There is an extraordinary power and grace in calling a thing by its right name. This applies to oneself as much if not more than to a situation. It is the foundation for believing yourself. A few critical instructions are essential here – first, stop repeating or making up a story. Pretend that you are a reporter, objectively describing an event. Don’t attach the event to a lifelong history. Bear witness to it as a singular moment in time. Does this change the view? Experience a brief moment where judgment is suspended and we see with fresh eyes the people that we have known from our lifelong stories.

Try not to experience the world from the gut reactions that are so automatic that often they occur before we are even aware of our own feelings. Moving away from reaction requires time and space. The first response is the one that lives deep inside of you, that has been in memory since you had a memory. It might not be the thoughtful response that has grown in you over all these years of building a life of one’s own. A good way to create the time you need to develop a thoughtful response is to actually take a deep breath. Feel it going in and going out. Remarkable what can change internally with even three small breaths.

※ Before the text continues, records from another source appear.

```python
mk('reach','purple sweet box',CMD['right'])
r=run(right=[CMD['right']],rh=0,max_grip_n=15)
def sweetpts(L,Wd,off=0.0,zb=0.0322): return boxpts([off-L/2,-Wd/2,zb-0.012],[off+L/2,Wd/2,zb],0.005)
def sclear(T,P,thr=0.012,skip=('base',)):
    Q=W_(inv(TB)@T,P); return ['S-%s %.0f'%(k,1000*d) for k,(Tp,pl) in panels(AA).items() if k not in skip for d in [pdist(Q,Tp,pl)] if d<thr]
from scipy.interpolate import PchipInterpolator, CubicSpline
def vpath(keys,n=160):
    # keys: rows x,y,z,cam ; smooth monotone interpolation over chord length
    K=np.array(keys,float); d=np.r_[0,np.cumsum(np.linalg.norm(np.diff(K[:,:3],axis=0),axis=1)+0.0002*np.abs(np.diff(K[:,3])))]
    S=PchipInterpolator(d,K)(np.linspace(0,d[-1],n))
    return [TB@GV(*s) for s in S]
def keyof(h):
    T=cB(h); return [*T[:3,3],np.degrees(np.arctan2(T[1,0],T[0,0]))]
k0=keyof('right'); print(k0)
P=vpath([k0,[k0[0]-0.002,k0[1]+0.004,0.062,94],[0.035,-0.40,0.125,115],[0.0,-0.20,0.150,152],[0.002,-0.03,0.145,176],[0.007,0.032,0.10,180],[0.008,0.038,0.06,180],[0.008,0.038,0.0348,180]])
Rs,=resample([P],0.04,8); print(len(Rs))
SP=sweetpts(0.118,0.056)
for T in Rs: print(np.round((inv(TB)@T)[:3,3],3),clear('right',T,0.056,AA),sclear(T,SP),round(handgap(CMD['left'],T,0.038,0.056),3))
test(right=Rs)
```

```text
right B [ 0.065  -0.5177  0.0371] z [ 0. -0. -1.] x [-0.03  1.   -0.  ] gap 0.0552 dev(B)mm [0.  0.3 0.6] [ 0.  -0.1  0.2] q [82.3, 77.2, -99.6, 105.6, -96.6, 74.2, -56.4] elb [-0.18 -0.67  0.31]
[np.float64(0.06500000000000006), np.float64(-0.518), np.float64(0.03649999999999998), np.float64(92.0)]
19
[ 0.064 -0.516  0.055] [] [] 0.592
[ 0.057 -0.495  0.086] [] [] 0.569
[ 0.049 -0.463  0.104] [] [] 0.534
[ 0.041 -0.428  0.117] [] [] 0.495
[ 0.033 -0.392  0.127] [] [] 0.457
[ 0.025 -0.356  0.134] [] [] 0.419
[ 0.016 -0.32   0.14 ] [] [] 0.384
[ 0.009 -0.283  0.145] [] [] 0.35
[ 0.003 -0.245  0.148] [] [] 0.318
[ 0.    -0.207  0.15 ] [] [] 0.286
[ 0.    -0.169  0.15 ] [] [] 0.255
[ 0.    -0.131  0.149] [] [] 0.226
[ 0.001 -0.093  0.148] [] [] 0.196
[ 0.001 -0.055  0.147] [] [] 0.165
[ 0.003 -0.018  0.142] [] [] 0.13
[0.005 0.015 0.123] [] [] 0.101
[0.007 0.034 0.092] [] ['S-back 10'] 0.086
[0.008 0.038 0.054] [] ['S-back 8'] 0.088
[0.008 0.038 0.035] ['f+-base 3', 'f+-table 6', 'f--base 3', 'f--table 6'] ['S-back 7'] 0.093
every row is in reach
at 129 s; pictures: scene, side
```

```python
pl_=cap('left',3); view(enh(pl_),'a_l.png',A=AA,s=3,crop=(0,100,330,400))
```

If your relationship to your partner feels fragile, or for that matter if your relationship to yourself feels fragile, make agreements before you enter the larger conversations about what you believe about love. This is LOVE in the largest sense – because if you are walking into a conversation where family does not have a shared definition of LOVE, then it is easy to quickly feel lost and alone. This is fertile ground for losing connection to one’s own beliefs, or the connection to your partner, or worse still to yourself. Keeping your agreements about LOVE, with yourself and your partner, will not only transform the larger conversation at the dinner table, it could even release the story line long enough to enjoy the company through dessert.

Trust me that we teach what we most need to learn, and the next several weeks will give me many opportunities to practice these skills. I know that this will be practice, and at moments will feel successful and at others, a total mess. My husband and I already have engineered a schedule of physical bonding to keep our conversations true. It is a good agreement to make before the conversation gets too difficult.